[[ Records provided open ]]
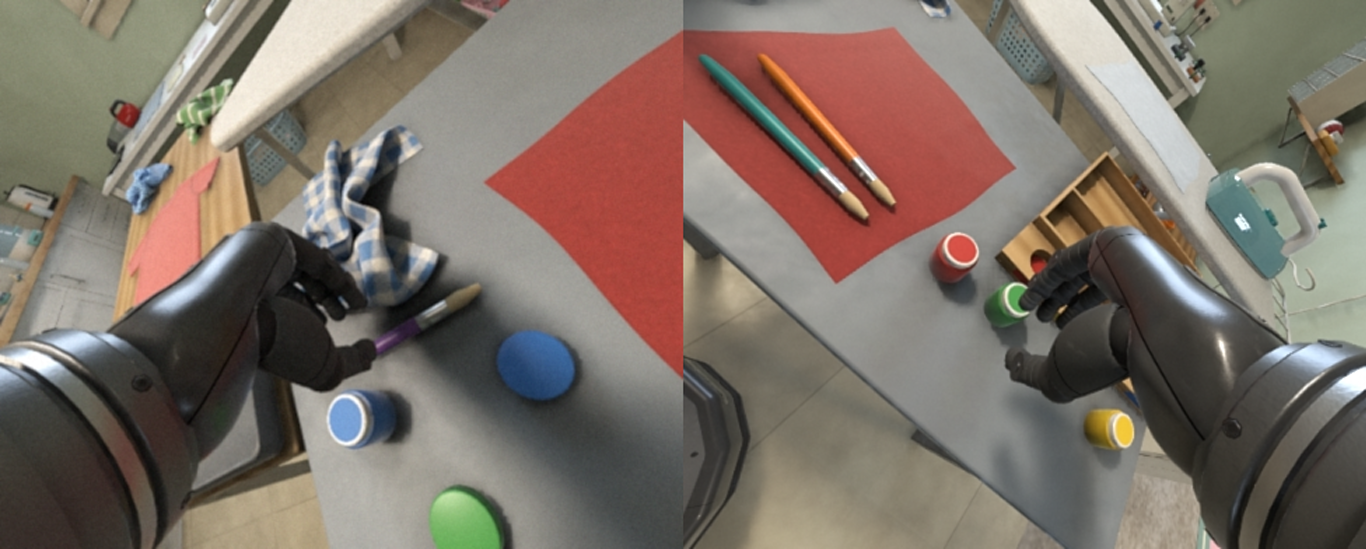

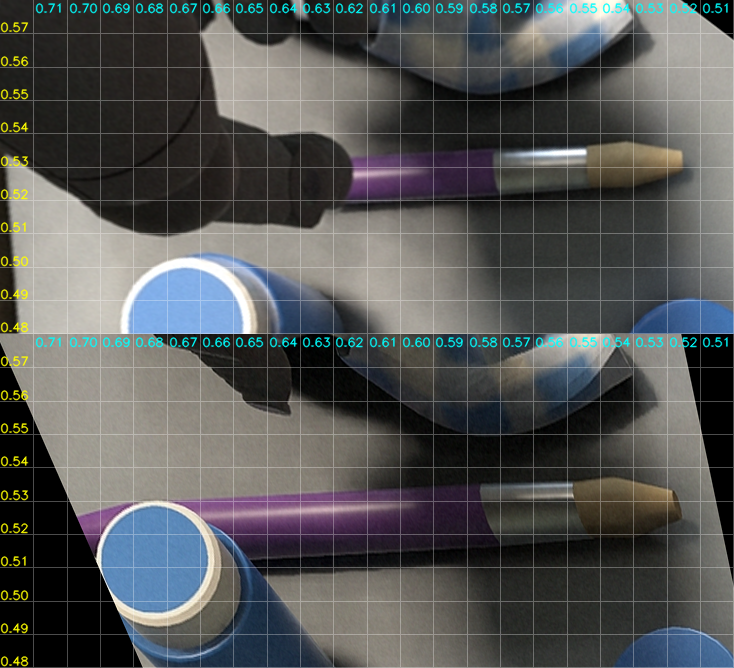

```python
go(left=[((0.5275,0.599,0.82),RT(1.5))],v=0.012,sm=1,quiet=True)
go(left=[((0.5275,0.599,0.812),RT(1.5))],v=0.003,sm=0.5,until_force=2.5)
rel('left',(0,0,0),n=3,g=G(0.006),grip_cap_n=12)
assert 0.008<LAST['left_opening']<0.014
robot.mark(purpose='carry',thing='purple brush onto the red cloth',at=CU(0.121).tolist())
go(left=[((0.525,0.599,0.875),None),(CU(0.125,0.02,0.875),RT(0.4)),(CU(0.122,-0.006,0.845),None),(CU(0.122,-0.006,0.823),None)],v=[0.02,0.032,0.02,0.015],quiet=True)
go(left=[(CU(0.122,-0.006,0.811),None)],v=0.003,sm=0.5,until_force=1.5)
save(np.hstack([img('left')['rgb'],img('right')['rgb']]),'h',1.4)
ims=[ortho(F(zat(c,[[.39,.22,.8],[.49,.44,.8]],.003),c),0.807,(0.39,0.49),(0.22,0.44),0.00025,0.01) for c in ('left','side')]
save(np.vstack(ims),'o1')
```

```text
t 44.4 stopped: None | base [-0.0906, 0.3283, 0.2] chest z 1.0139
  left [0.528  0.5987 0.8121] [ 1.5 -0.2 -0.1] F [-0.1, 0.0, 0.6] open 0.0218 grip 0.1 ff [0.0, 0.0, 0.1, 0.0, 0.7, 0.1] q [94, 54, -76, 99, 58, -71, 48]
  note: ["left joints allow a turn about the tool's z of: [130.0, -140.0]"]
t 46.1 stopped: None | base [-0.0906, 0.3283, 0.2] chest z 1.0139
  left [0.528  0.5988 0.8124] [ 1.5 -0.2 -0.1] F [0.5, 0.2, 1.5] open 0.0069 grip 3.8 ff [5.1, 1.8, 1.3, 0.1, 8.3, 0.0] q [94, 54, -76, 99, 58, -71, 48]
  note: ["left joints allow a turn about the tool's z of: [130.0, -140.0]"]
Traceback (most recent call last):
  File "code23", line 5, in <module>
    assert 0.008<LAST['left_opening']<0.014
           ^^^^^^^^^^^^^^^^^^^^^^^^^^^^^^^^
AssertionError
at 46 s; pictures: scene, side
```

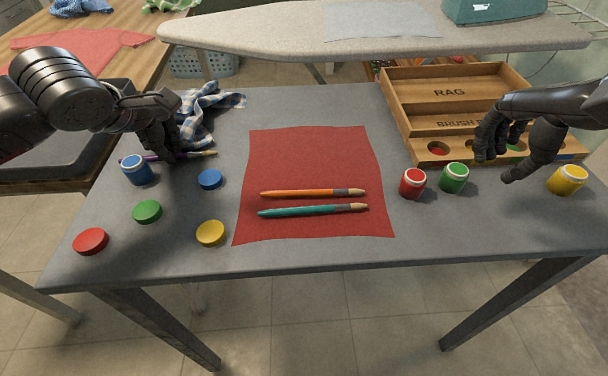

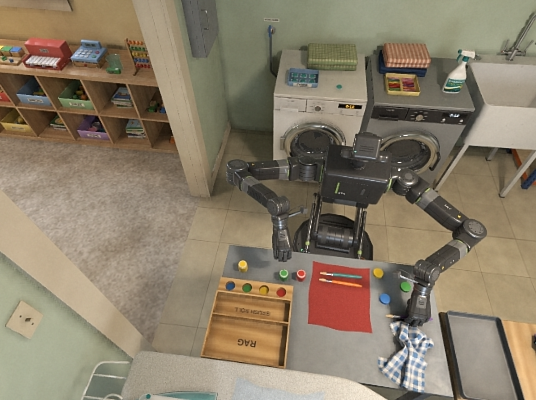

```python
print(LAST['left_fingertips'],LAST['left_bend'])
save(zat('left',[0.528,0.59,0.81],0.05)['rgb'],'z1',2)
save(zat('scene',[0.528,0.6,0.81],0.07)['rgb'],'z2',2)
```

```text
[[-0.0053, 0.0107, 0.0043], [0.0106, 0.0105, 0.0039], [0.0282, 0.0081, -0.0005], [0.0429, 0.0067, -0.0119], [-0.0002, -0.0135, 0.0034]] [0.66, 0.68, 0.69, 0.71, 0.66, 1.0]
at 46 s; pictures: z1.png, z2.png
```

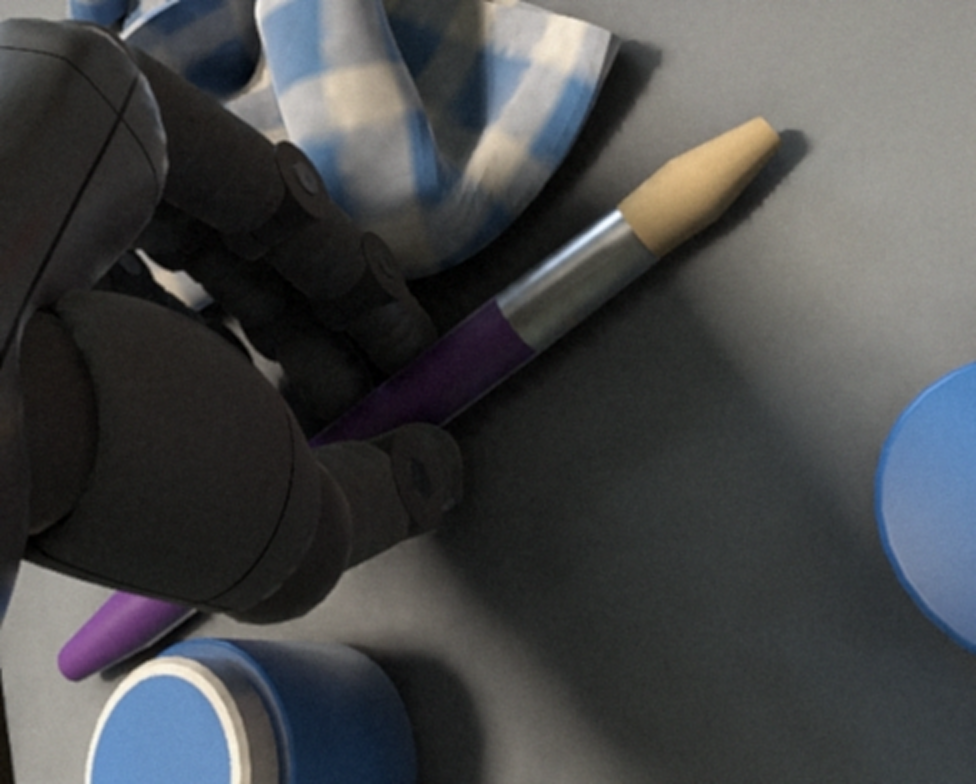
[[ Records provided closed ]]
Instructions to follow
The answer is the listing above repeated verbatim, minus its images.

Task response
```python
go(left=[((0.5275,0.599,0.82),RT(1.5))],v=0.012,sm=1,quiet=True)
go(left=[((0.5275,0.599,0.812),RT(1.5))],v=0.003,sm=0.5,until_force=2.5)
rel('left',(0,0,0),n=3,g=G(0.006),grip_cap_n=12)
assert 0.008<LAST['left_opening']<0.014
robot.mark(purpose='carry',thing='purple brush onto the red cloth',at=CU(0.121).tolist())
go(left=[((0.525,0.599,0.875),None),(CU(0.125,0.02,0.875),RT(0.4)),(CU(0.122,-0.006,0.845),None),(CU(0.122,-0.006,0.823),None)],v=[0.02,0.032,0.02,0.015],quiet=True)
go(left=[(CU(0.122,-0.006,0.811),None)],v=0.003,sm=0.5,until_force=1.5)
save(np.hstack([img('left')['rgb'],img('right')['rgb']]),'h',1.4)
ims=[ortho(F(zat(c,[[.39,.22,.8],[.49,.44,.8]],.003),c),0.807,(0.39,0.49),(0.22,0.44),0.00025,0.01) for c in ('left','side')]
save(np.vstack(ims),'o1')
```

```text
t 44.4 stopped: None | base [-0.0906, 0.3283, 0.2] chest z 1.0139
  left [0.528  0.5987 0.8121] [ 1.5 -0.2 -0.1] F [-0.1, 0.0, 0.6] open 0.0218 grip 0.1 ff [0.0, 0.0, 0.1, 0.0, 0.7, 0.1] q [94, 54, -76, 99, 58, -71, 48]
  note: ["left joints allow a turn about the tool's z of: [130.0, -140.0]"]
t 46.1 stopped: None | base [-0.0906, 0.3283, 0.2] chest z 1.0139
  left [0.528  0.5988 0.8124] [ 1.5 -0.2 -0.1] F [0.5, 0.2, 1.5] open 0.0069 grip 3.8 ff [5.1, 1.8, 1.3, 0.1, 8.3, 0.0] q [94, 54, -76, 99, 58, -71, 48]
  note: ["left joints allow a turn about the tool's z of: [130.0, -140.0]"]
Traceback (most recent call last):
  File "code23", line 5, in <module>
    assert 0.008<LAST['left_opening']<0.014
           ^^^^^^^^^^^^^^^^^^^^^^^^^^^^^^^^
AssertionError
at 46 s; pictures: scene, side
```



```python
print(LAST['left_fingertips'],LAST['left_bend'])
save(zat('left',[0.528,0.59,0.81],0.05)['rgb'],'z1',2)
save(zat('scene',[0.528,0.6,0.81],0.07)['rgb'],'z2',2)
```

```text
[[-0.0053, 0.0107, 0.0043], [0.0106, 0.0105, 0.0039], [0.0282, 0.0081, -0.0005], [0.0429, 0.0067, -0.0119], [-0.0002, -0.0135, 0.0034]] [0.66, 0.68, 0.69, 0.71, 0.66, 1.0]
at 46 s; pictures: z1.png, z2.png
```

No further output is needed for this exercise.